Auf die Nachfrage von Frau Kirchner, warum kein
Bußgeldverfahren eingeleitet wurde, wenn die rechtliche Prüfung ergeben habe,
dass es möglich ist, antwortet der Oberbürgermeister, dass es lediglich einen
rechtlichen Hinweis gegeben habe und kein Verfahren angedroht wurde.
Herr Cornelius betont,
dass es auch die Pflicht eines Chefs der Verwaltung sei „sich zu kümmern
und wenn etwas schief gehe, einzugreifen“. Dem stimmt der Oberbürgermeister zu,
verweist aber darauf, dass auch ein Chef der Verwaltung an Recht und Gesetz
gebunden sei.
Im Weiteren werden die Nachfragen von Frau Dr. Schröter zum
nicht eingeleiteten Bußgeldverfahren und dem konkreten Anlass der
Dienstanweisung durch den
Oberbürgermeister damit beantwortet, dass die Voraussetzungen dafür nicht
gegeben waren und der Investor sich mit der Bitte um Unterstützung an den
Oberbürgermeister gewandt habe.
Herr Krause fordert den Hauptausschuss auf, nicht nach dem
Motto „wo Rauch ist, ist auch Feuer“ zu diskutieren.

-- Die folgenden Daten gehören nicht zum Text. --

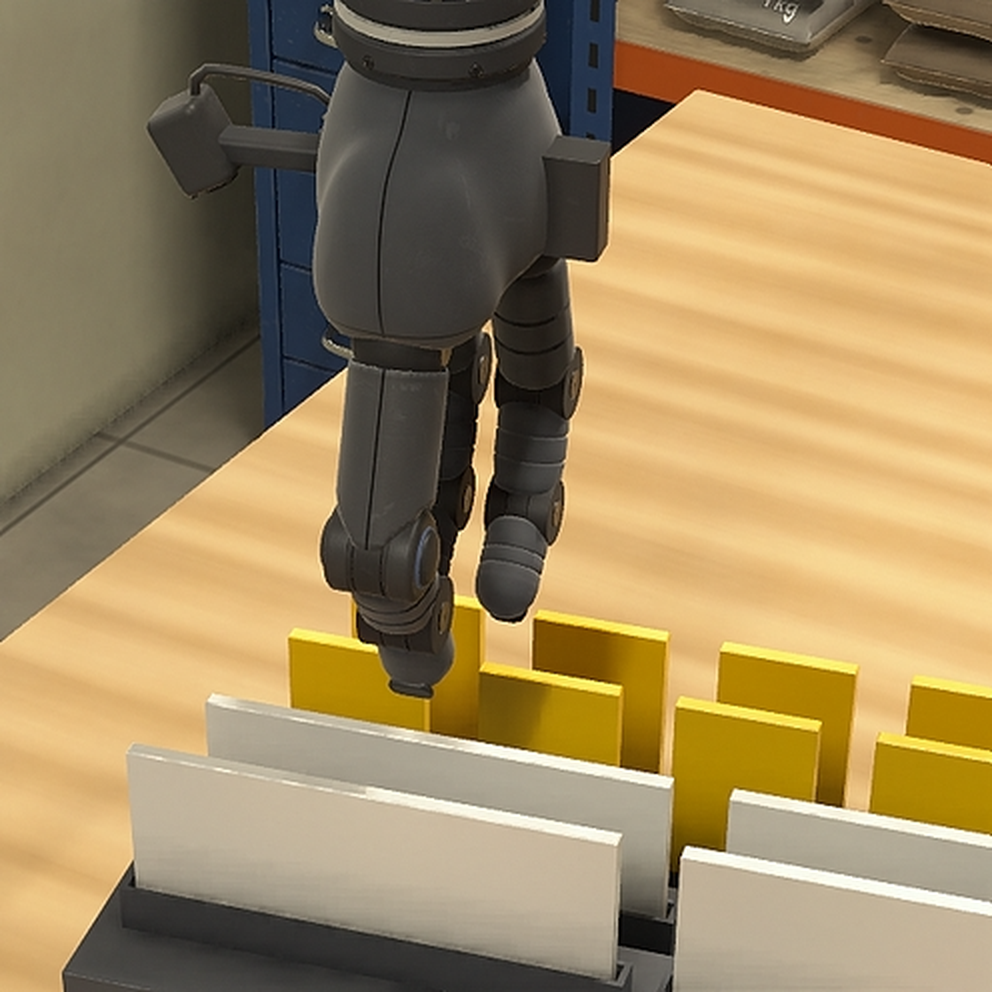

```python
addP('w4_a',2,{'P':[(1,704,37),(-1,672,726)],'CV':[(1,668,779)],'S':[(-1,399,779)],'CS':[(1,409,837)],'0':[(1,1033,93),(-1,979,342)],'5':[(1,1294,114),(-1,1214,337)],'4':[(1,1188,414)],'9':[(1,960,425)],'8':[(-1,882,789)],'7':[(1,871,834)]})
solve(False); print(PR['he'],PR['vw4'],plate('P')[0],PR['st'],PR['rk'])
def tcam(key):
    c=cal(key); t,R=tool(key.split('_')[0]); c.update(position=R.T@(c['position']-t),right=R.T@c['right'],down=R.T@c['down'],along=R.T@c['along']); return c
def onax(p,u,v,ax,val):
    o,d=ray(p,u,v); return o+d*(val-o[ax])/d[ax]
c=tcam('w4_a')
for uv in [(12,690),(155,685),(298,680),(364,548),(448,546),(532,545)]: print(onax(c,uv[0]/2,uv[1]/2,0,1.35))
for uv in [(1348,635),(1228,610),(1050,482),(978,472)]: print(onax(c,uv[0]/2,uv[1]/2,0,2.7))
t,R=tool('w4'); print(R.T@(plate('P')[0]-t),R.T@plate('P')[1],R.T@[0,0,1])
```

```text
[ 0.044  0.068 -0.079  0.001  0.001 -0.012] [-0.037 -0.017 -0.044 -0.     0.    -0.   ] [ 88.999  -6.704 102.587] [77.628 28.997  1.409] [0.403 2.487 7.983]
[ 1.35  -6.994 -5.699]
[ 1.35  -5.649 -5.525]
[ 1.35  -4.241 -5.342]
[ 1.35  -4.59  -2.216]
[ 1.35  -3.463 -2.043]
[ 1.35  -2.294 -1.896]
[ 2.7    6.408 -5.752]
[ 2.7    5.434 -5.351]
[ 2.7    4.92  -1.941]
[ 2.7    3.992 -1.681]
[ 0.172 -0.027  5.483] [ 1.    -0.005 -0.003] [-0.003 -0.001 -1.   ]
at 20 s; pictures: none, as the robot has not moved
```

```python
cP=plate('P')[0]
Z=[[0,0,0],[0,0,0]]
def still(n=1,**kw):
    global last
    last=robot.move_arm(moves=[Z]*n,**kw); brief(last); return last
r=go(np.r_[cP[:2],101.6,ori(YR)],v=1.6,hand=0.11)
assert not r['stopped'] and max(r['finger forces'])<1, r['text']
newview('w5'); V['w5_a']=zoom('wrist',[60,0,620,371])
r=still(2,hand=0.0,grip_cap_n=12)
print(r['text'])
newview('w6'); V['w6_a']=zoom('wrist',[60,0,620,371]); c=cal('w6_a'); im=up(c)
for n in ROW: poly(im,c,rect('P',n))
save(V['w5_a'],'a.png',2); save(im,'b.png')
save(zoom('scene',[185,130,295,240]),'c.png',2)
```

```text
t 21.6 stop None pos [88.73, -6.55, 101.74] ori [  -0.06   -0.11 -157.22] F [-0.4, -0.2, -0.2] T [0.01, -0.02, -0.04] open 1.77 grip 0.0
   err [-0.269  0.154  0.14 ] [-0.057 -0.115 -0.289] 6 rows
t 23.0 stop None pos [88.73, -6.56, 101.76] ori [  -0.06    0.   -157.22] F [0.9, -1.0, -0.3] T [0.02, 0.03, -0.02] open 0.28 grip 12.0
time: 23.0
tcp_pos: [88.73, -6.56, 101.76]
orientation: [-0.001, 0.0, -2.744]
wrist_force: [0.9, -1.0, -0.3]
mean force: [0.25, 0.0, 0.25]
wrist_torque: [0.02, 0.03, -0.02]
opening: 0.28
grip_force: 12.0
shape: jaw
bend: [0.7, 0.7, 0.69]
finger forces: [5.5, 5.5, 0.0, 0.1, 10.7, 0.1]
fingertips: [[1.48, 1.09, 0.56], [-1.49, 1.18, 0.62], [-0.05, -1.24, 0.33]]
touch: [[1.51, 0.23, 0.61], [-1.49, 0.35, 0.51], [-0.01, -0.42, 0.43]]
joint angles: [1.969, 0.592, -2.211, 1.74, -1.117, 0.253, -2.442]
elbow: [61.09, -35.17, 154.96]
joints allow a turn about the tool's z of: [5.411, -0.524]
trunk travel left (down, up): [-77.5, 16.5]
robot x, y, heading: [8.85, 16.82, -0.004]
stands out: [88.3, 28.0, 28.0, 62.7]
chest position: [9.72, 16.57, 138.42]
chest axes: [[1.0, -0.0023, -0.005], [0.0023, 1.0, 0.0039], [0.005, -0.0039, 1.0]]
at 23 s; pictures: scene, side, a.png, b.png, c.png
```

Herr Schubert meint, dass der Zeitpunkt der Diskussion
verwundere, die sich an die Kritik von Jauch und den Auftrag an Prof. Battis
anschließe. Deshalb erscheine es ihm als eine Kompetenzstreitigkeit zwischen
der ehemaligen Stellvertreterin und dem Chef der Denkmalbehörde. Er fragt nach,
inwieweit disziplinarische Schritte gegen Frau Neuperdt geprüft werden, da sie
sich bereits im Ruhestand befindet. Der Oberbürgermeister entgegnet, dass auch
Mitarbeiter im Ruhestand Angestellte der Verwaltung und somit zur Verschwiegenheit
verpflichtet seien. Insofern sei das Verhalten von Frau Neuperdt zu
missbilligen.
Frau Dr. Schröter und Frau Kirchner fragen im Weiteren nach
dem Status des Gartens der Villa Gericke und dem Status eines Denkmals. Dazu
erläutert Frau Dr. von Kuick-Frenz, dass der Garten kein abgeschlossenes
Denkmal sei, trotzdem greife aber der Umgebungsschutz und laut
Denkmalbereichssatzung werden entsprechende Genehmigungen benötigt.
Frau Paulsen verweist darauf, dass der Investor der Villa
Gericke sehr vorbildlich saniert habe und es in der Stadt ganz andere „Ecken“
gebe, wo das nicht der Fall sei.
Abschließend
verweist der Oberbürgermeister auf die Untersuchungen von Herrn Prof. Battis,
zu denen im nicht öffentlichen Teil Informationen gegeben werden.